A dm device can, in general, represent a tree of targets, each of which
handles a sub-range of the range of blocks handled by the parent.

The bio sequencing managed by generic_make_request() requires that bios
are generated and handled in a depth-first manner.  Each call to a
make_request_fn() may submit bios to a single member device, and may
submit bios for a reduced region of the same device as the
make_request_fn.

In particular, any bios submitted to member devices must be expected to
be processed in order, so a later one must never wait for an earlier
one.

This ordering is usually achieved by using bio_split() to reduce a bio
to a size that can be completely handled by one target, and resubmitting
the remainder to the originating device. bio_queue_split() shows the
canonical approach.

dm doesn't follow this approach, largely because it has needed to split
bios since long before bio_split() was available.  It currently can
submit bios to separate targets within the one dm_make_request() call.
Dependencies between these targets, as can happen with dm-snap, can
cause deadlocks if either bios gets stuck behind the other in the queues
managed by generic_make_request().  This requires the 'rescue'
functionality provided by dm_offload_{start,end}.

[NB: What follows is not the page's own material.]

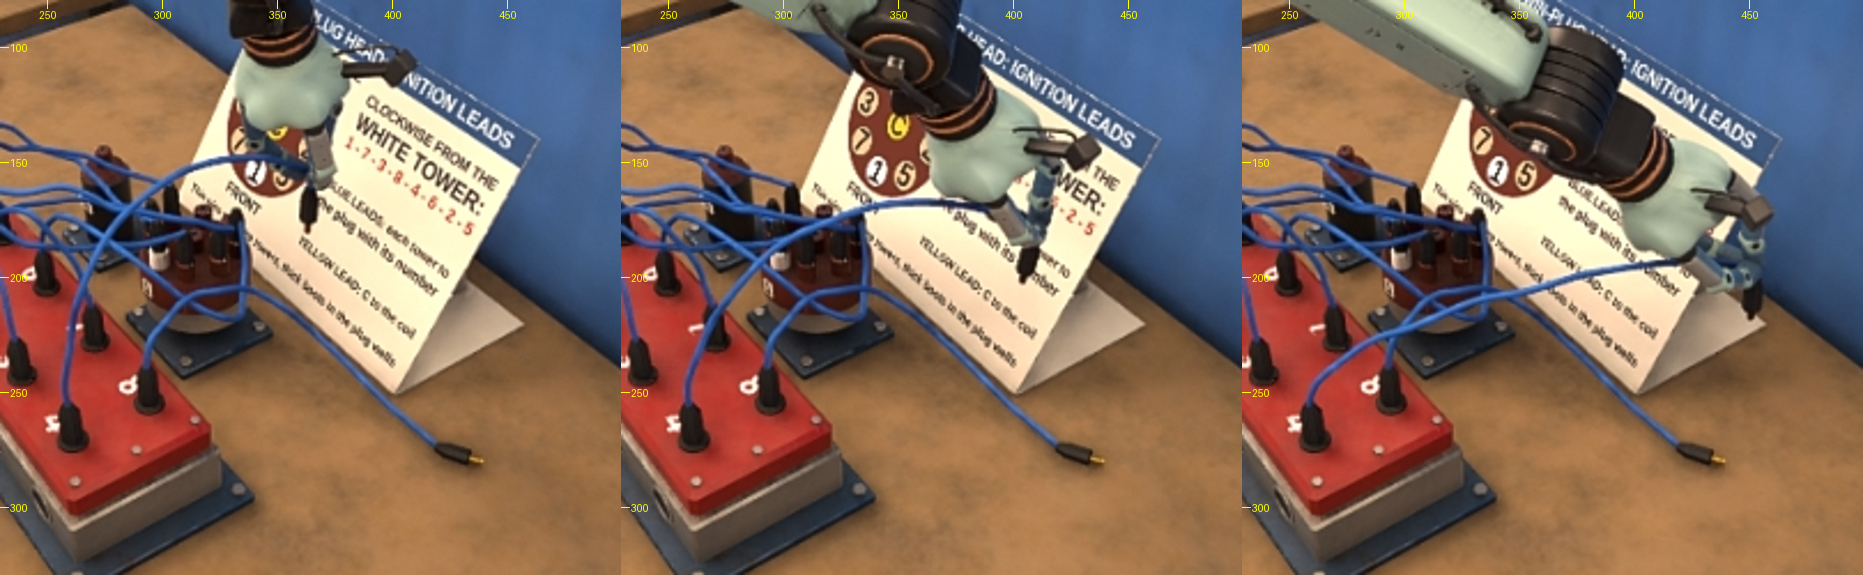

Some of this requirement can be removed by changing the order of bio
submission to follow the canonical approach.  That is, if dm finds that
it needs to split a bio, the remainder should be sent to
generic_make_request() rather than being handled immediately.  This
delays the handling until the first part is completely processed, so the
deadlock problems do not occur.

__split_and_process_bio() can be called both from dm_make_request() and
from dm_wq_work().  When called from dm_wq_work() the current approach
is perfectly satisfactory as each bio will be processed immediately.
When called from dm_make_request(), current->bio_list will be non-NULL,
and in this case it is best to create a separate "clone" bio for the
remainder.

When we use bio_clone_bioset() to split off the front part of a bio
and chain the two together and submit the remainder to
generic_make_request(), it is important that the newly allocated
bio is used as the head to be processed immediately, and the original
bio gets "bio_advance()"d and sent to generic_make_request() as the
remainder.  Otherwise, if the newly allocated bio is used as the
remainder, and if it then needs to be split again, then the next
bio_clone_bioset() call will be made while holding a reference a bio
(result of the first clone) from the same bioset.  This can potentially
exhaust the bioset mempool and result in a memory allocation deadlock.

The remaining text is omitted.